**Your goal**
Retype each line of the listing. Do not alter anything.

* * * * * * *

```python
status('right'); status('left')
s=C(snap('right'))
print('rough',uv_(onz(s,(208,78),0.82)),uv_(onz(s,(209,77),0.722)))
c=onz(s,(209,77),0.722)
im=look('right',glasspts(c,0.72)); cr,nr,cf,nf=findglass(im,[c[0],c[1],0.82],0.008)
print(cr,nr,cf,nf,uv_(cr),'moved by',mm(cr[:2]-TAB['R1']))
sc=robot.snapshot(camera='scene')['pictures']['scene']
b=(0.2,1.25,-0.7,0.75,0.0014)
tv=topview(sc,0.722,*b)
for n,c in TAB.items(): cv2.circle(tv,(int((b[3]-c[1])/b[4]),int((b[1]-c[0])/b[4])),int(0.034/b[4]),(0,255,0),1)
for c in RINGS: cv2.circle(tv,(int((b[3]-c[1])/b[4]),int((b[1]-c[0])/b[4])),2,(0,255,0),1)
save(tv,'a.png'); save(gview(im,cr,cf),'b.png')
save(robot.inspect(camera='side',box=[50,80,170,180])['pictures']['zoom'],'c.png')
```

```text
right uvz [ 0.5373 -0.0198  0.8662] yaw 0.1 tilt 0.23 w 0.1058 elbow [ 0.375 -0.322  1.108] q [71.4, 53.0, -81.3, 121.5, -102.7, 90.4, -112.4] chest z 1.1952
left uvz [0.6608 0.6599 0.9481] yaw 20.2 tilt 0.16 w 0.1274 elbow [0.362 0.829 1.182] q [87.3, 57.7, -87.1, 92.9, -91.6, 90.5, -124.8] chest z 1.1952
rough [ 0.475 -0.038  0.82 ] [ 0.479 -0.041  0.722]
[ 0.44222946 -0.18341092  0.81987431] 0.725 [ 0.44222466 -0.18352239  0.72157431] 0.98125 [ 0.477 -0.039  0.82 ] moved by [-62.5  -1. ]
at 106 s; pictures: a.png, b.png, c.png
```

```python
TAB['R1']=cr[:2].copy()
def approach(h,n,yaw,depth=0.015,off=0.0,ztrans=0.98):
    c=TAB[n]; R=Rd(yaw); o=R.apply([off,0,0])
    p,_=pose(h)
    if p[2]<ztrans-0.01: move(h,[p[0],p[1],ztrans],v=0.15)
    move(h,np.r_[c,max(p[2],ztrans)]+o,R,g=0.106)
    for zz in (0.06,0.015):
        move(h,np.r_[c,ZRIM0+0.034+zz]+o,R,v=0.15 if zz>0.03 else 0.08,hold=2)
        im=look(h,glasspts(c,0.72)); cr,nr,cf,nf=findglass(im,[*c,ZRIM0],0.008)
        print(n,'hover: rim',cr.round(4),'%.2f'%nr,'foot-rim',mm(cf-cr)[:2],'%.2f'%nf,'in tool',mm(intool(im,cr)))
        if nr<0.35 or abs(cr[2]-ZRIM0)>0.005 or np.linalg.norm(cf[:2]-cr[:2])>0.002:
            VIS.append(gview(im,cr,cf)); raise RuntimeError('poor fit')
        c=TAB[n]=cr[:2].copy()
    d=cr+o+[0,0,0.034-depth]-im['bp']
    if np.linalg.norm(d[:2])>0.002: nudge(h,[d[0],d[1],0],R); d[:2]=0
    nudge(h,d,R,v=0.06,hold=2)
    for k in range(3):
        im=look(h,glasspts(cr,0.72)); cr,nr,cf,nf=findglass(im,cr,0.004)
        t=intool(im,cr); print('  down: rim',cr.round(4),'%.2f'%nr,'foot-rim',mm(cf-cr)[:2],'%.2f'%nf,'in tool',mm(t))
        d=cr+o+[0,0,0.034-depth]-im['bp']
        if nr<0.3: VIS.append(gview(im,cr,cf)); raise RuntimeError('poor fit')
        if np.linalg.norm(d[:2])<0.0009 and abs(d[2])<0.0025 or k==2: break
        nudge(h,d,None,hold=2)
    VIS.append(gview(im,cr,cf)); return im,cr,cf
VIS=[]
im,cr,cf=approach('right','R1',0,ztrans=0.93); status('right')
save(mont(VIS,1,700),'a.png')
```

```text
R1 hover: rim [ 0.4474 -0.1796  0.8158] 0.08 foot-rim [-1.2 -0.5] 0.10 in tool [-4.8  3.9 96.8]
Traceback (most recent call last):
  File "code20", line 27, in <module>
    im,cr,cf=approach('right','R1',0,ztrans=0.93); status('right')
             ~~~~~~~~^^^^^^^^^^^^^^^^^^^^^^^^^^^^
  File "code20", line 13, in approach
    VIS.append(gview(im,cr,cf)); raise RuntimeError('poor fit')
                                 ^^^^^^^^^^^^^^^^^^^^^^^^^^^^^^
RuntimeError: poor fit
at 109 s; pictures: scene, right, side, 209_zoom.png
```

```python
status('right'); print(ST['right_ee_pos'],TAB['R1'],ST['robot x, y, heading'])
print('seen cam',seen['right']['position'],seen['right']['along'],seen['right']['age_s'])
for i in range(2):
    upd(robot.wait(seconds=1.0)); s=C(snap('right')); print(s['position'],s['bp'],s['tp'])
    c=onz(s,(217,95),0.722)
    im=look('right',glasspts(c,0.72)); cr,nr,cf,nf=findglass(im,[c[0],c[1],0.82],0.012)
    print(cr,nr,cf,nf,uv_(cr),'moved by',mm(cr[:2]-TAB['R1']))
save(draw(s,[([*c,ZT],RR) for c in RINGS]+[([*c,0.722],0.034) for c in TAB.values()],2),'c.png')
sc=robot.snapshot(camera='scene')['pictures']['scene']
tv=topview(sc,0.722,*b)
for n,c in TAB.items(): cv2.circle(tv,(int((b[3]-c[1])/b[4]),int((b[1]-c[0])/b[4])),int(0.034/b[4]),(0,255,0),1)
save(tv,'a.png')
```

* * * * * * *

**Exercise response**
```python
status('right'); status('left')
s=C(snap('right'))
print('rough',uv_(onz(s,(208,78),0.82)),uv_(onz(s,(209,77),0.722)))
c=onz(s,(209,77),0.722)
im=look('right',glasspts(c,0.72)); cr,nr,cf,nf=findglass(im,[c[0],c[1],0.82],0.008)
print(cr,nr,cf,nf,uv_(cr),'moved by',mm(cr[:2]-TAB['R1']))
sc=robot.snapshot(camera='scene')['pictures']['scene']
b=(0.2,1.25,-0.7,0.75,0.0014)
tv=topview(sc,0.722,*b)
for n,c in TAB.items(): cv2.circle(tv,(int((b[3]-c[1])/b[4]),int((b[1]-c[0])/b[4])),int(0.034/b[4]),(0,255,0),1)
for c in RINGS: cv2.circle(tv,(int((b[3]-c[1])/b[4]),int((b[1]-c[0])/b[4])),2,(0,255,0),1)
save(tv,'a.png'); save(gview(im,cr,cf),'b.png')
save(robot.inspect(camera='side',box=[50,80,170,180])['pictures']['zoom'],'c.png')
```

```text
right uvz [ 0.5373 -0.0198  0.8662] yaw 0.1 tilt 0.23 w 0.1058 elbow [ 0.375 -0.322  1.108] q [71.4, 53.0, -81.3, 121.5, -102.7, 90.4, -112.4] chest z 1.1952
left uvz [0.6608 0.6599 0.9481] yaw 20.2 tilt 0.16 w 0.1274 elbow [0.362 0.829 1.182] q [87.3, 57.7, -87.1, 92.9, -91.6, 90.5, -124.8] chest z 1.1952
rough [ 0.475 -0.038  0.82 ] [ 0.479 -0.041  0.722]
[ 0.44222946 -0.18341092  0.81987431] 0.725 [ 0.44222466 -0.18352239  0.72157431] 0.98125 [ 0.477 -0.039  0.82 ] moved by [-62.5  -1. ]
at 106 s; pictures: a.png, b.png, c.png
```

```python
TAB['R1']=cr[:2].copy()
def approach(h,n,yaw,depth=0.015,off=0.0,ztrans=0.98):
    c=TAB[n]; R=Rd(yaw); o=R.apply([off,0,0])
    p,_=pose(h)
    if p[2]<ztrans-0.01: move(h,[p[0],p[1],ztrans],v=0.15)
    move(h,np.r_[c,max(p[2],ztrans)]+o,R,g=0.106)
    for zz in (0.06,0.015):
        move(h,np.r_[c,ZRIM0+0.034+zz]+o,R,v=0.15 if zz>0.03 else 0.08,hold=2)
        im=look(h,glasspts(c,0.72)); cr,nr,cf,nf=findglass(im,[*c,ZRIM0],0.008)
        print(n,'hover: rim',cr.round(4),'%.2f'%nr,'foot-rim',mm(cf-cr)[:2],'%.2f'%nf,'in tool',mm(intool(im,cr)))
        if nr<0.35 or abs(cr[2]-ZRIM0)>0.005 or np.linalg.norm(cf[:2]-cr[:2])>0.002:
            VIS.append(gview(im,cr,cf)); raise RuntimeError('poor fit')
        c=TAB[n]=cr[:2].copy()
    d=cr+o+[0,0,0.034-depth]-im['bp']
    if np.linalg.norm(d[:2])>0.002: nudge(h,[d[0],d[1],0],R); d[:2]=0
    nudge(h,d,R,v=0.06,hold=2)
    for k in range(3):
        im=look(h,glasspts(cr,0.72)); cr,nr,cf,nf=findglass(im,cr,0.004)
        t=intool(im,cr); print('  down: rim',cr.round(4),'%.2f'%nr,'foot-rim',mm(cf-cr)[:2],'%.2f'%nf,'in tool',mm(t))
        d=cr+o+[0,0,0.034-depth]-im['bp']
        if nr<0.3: VIS.append(gview(im,cr,cf)); raise RuntimeError('poor fit')
        if np.linalg.norm(d[:2])<0.0009 and abs(d[2])<0.0025 or k==2: break
        nudge(h,d,None,hold=2)
    VIS.append(gview(im,cr,cf)); return im,cr,cf
VIS=[]
im,cr,cf=approach('right','R1',0,ztrans=0.93); status('right')
save(mont(VIS,1,700),'a.png')
```

```text
R1 hover: rim [ 0.4474 -0.1796  0.8158] 0.08 foot-rim [-1.2 -0.5] 0.10 in tool [-4.8  3.9 96.8]
Traceback (most recent call last):
  File "code20", line 27, in <module>
    im,cr,cf=approach('right','R1',0,ztrans=0.93); status('right')
             ~~~~~~~~^^^^^^^^^^^^^^^^^^^^^^^^^^^^
  File "code20", line 13, in approach
    VIS.append(gview(im,cr,cf)); raise RuntimeError('poor fit')
                                 ^^^^^^^^^^^^^^^^^^^^^^^^^^^^^^
RuntimeError: poor fit
at 109 s; pictures: scene, right, side, 209_zoom.png
```

```python
status('right'); print(ST['right_ee_pos'],TAB['R1'],ST['robot x, y, heading'])
print('seen cam',seen['right']['position'],seen['right']['along'],seen['right']['age_s'])
for i in range(2):
    upd(robot.wait(seconds=1.0)); s=C(snap('right')); print(s['position'],s['bp'],s['tp'])
    c=onz(s,(217,95),0.722)
    im=look('right',glasspts(c,0.72)); cr,nr,cf,nf=findglass(im,[c[0],c[1],0.82],0.012)
    print(cr,nr,cf,nf,uv_(cr),'moved by',mm(cr[:2]-TAB['R1']))
save(draw(s,[([*c,ZT],RR) for c in RINGS]+[([*c,0.722],0.034) for c in TAB.values()],2),'c.png')
sc=robot.snapshot(camera='scene')['pictures']['scene']
tv=topview(sc,0.722,*b)
for n,c in TAB.items(): cv2.circle(tv,(int((b[3]-c[1])/b[4]),int((b[1]-c[0])/b[4])),int(0.034/b[4]),(0,255,0),1)
save(tv,'a.png')
```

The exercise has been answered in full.